14.4.07

BRUCIA!





A forza di sviscerare una questione, alla fine se ne viene a capo.
E' da tempo che mi interrogo sulla mia antipatia per il nuovo fumetto "autoriale" che va per la maggiore.
Le ragioni che mi sono dato sono molteplici: non mi piace la maniera su cui si insiste nel proporre storie intimiste, minamali e autoreferenziali, non mi piace l'esplorazione di un ombelico univoco e non dell'ombelico universale, non mi piace il totale abbandono del disegno a favore del segno, non mi piace le parole che sono usate per vendere questi fumetti e ho sempre l'impressione che questi prodotti si vergognino di essere quello che sono e vorrebbero essere altro.
Però, a dirla tutta, queste sono ragioni marginali.
Quando un fumetto è bello, è bello.
"David Boring" di Daniel Clowes è un capolavoro (come quasi tutta la roba di Clowes).
"Autoroute du soleil" di Baru, pure.
Idem per "Hanno ritrovato la macchina" o "Appunti per una storia di guerra" di GIpi.
E non c'è fiera che non mi veda tornare a casa con almeno tre o quattro fumetti della Coconino.
Ma allora perché il loro modo di intendere il fumetto mi è così antipatico e perché sono così poche le opere di un certo genere che mi colpiscono davvero?
Perché mi sono barricato dietro le mura del fumetto seriale e popolare e sto portando avanti una specie di guerra personale contro quelle che oggi ci spacciano come "Graphic Novel"?
Eppure sono cresciuto con Frigidaire, Heavy Metal e via discorrendo...
Sono uno che ama (e tanto) il fumetto "altro" e che cerca anche di mutuare alcune soluzioni più sperimentali del fumetto di rottura proprio nel contesto più ingessato del fumetto seriale...
Perché questo nuovo fumetto "d'autore" proprio non lo sopporto?

Perché il fumeto di rottura che piaceva a me e quello che oggi ci viene proposto come tale, sono in antitesi.

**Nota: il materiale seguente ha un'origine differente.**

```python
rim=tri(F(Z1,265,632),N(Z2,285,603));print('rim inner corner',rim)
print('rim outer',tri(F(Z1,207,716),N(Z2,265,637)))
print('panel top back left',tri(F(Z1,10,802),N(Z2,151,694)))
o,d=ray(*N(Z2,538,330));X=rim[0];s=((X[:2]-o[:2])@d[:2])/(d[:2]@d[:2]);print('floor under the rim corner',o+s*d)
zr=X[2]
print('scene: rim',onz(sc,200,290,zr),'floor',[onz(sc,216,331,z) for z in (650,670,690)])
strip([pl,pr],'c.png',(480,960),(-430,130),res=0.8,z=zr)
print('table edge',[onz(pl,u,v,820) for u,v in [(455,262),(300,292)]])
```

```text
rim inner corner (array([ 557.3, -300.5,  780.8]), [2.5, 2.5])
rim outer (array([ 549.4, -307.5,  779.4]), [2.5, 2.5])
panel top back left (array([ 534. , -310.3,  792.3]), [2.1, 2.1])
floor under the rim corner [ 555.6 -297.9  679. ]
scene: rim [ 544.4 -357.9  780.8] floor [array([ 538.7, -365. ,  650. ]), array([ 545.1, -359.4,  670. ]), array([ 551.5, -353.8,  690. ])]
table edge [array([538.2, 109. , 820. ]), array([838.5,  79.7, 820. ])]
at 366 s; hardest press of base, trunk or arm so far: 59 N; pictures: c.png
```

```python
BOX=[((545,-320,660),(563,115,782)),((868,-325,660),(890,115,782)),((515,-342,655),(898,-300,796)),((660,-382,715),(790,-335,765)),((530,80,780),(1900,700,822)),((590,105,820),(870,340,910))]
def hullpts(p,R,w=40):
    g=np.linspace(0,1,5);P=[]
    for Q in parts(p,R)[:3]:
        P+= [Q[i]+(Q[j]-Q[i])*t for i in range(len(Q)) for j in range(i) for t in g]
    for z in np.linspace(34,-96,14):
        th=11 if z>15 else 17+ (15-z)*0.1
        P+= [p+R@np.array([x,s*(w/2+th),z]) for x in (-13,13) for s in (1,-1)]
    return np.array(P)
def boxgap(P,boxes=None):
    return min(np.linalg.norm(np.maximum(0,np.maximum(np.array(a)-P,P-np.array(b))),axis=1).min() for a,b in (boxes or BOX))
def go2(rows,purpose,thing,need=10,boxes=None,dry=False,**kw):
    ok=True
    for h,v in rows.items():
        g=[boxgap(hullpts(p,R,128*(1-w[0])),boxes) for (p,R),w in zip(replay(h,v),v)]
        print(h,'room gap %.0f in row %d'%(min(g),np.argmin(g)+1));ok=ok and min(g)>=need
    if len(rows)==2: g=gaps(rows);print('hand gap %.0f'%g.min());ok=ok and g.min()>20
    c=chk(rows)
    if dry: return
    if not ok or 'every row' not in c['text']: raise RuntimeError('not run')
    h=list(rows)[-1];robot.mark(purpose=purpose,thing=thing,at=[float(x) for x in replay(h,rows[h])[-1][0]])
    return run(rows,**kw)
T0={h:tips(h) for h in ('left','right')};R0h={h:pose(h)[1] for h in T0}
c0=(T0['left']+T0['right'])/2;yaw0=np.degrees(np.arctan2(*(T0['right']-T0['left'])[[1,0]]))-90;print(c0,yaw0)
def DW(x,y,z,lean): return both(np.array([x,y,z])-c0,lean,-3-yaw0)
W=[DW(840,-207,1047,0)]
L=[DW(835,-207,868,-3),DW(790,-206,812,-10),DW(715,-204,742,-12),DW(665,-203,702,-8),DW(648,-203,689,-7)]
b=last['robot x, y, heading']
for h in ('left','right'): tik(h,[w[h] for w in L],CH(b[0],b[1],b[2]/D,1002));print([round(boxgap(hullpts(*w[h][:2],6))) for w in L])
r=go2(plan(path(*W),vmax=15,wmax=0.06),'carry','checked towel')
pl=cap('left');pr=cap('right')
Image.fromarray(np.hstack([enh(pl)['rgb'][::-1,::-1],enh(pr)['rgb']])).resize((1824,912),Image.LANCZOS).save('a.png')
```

L'attuale nouvelle vague del fumetto manca di qualsiasi velleità di provocazione culturale e artistica.
Sono fumetti educati che cercano di farsi accettare dai salotti buoni della "Cultura" con un processo di mimesi. Vogliono essere libri e vogliono vedere riconosciuta la loro valenza culturale.
Vogliono farsi accettare e ben volere e per questo finiscono per raccontare storie piccole, con un tratto non offensivo che richiede una decodifica estremamente limitata e non offende nessuno (e quindi può essere letto da tutti).
E io non ci sto per un cazzo.
Il fumetto, il buon fumetto, specie quello "alto", deve essere pericoloso. Deve provocare, deve far incazzare, riflettere e suscitare emozioni.
"Ranxerox" non era certo un fumetto raffinato nel suo impianto narrativo... ma la potenza dei suoi disegni, la totale demenza (nel senso più positivo del termine) delle sue storie e la sua genuina "non correttezza" lo rendevano un fumetto criminale e pericoloso. Un vero attentato culturale che nulla aveva di rassicurante e che non voleva affatto esserlo.
Le anatomie di Liberatore esplodevano nella tavola in un segno che non prendeva nemmeno in considerazione l'idea di essere mediato. I colori erano estremi, saturi, colpivano l'occhio, lo stomaco e la mente (altro che celestini e bicromie, tzè!).
Era un fumetto sgarbato e volgare. Una botta di vita o un calcio nelle palle. Decidete voi.
Idem per molte delle cose di Pazienza, ma pure Satanik, Kriminal e Necron, la giocosa provocazione culturale di Moebius e del suo Maggiore Fatale, o anche il primo Ramarro di Palumbo e Scozzari (che non mi sta simpatico ma che è un signor provocatore) e tanti altri ancora.
Erano fumetti che se ne sbattevano le palle di farsi accettare sembrando qualcosa di diverso e che si vantavano sfacciatamente di essere quello che erano: fumetti.
Era fantasia, energia, improvvisazione e provocazione.
Era rock.
Ora ci ritroviamo per le mani del jazz freddo, qualche cantante confidenziale e un paio di cantautori con le spalle strette e la voce flebile.
E' ora di incazzarsi di nuovo e di cambiare le ricette: il piatto del giorno sarà pure alta cucina, ma manca di sale e di pepe.